The whole and its parts

The whole & its parts

Defining the future

Looking back, things are easy. You’ll usually find a way to connect the dots looking backward.

Humans like to do that. They seek predictability. They’ll find explanations for things as they are happening as well for those that happened.

There seems to be a hope that if dots can be connected backward, they can be defined as milestones going forward. They make plans, set goals, define visions, follow a mission, and see it as a failure if they don’t come true. It is an effort to make the future predictable, to feel reassured by knowing.

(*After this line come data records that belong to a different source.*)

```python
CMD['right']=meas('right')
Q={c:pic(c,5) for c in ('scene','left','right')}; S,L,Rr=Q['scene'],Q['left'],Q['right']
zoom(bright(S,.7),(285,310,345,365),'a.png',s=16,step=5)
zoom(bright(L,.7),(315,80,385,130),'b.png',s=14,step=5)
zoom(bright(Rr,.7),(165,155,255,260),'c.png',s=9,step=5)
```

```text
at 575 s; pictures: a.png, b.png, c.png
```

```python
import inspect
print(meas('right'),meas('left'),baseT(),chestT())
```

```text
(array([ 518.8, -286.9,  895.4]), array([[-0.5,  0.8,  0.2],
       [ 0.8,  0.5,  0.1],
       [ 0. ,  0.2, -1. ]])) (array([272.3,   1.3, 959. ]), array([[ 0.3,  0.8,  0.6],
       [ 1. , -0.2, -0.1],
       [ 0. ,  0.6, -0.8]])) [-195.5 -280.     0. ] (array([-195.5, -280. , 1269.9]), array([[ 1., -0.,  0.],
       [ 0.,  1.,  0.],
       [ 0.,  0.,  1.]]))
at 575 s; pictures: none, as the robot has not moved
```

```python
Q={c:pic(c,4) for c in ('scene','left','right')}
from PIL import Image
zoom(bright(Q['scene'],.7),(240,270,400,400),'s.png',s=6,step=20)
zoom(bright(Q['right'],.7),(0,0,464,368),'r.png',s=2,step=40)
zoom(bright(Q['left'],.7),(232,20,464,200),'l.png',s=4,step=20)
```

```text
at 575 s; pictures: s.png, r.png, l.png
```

Steve Jobs’s invitation in his commencement speech was a different one. He invited “to trust that the dots will somehow connect in your future. You have to trust in something — your gut, destiny, life, karma, whatever.”

In college, he trusted his curiosity and intuition. Later on, after finding what he loved, he trusted that doing what he loved was what he was meant to do. It helped him to deal with the scary and with rejection.

Andy Grove had a different approach. His history had taught him a different life lesson. Born as a Hungarian Jew in 1936, his environment was threatening from the beginning. He was forced to adapt to a succession of threatening realities. And he did.

It taught him, that there is no real understanding of where we are heading. He knew that nobody has. He relied on his ability to have a sense about it and worked hard to expand it. It’s how he solved the ambiguity that decisions don’t wait, that he couldn’t wait for the picture to be clarified.

Both focused on what helped them best to move forward. It didn’t prevent them from failing at times. But it helped them define their future. They didn’t need to know how the future would look like. They enabled themselves to shape it.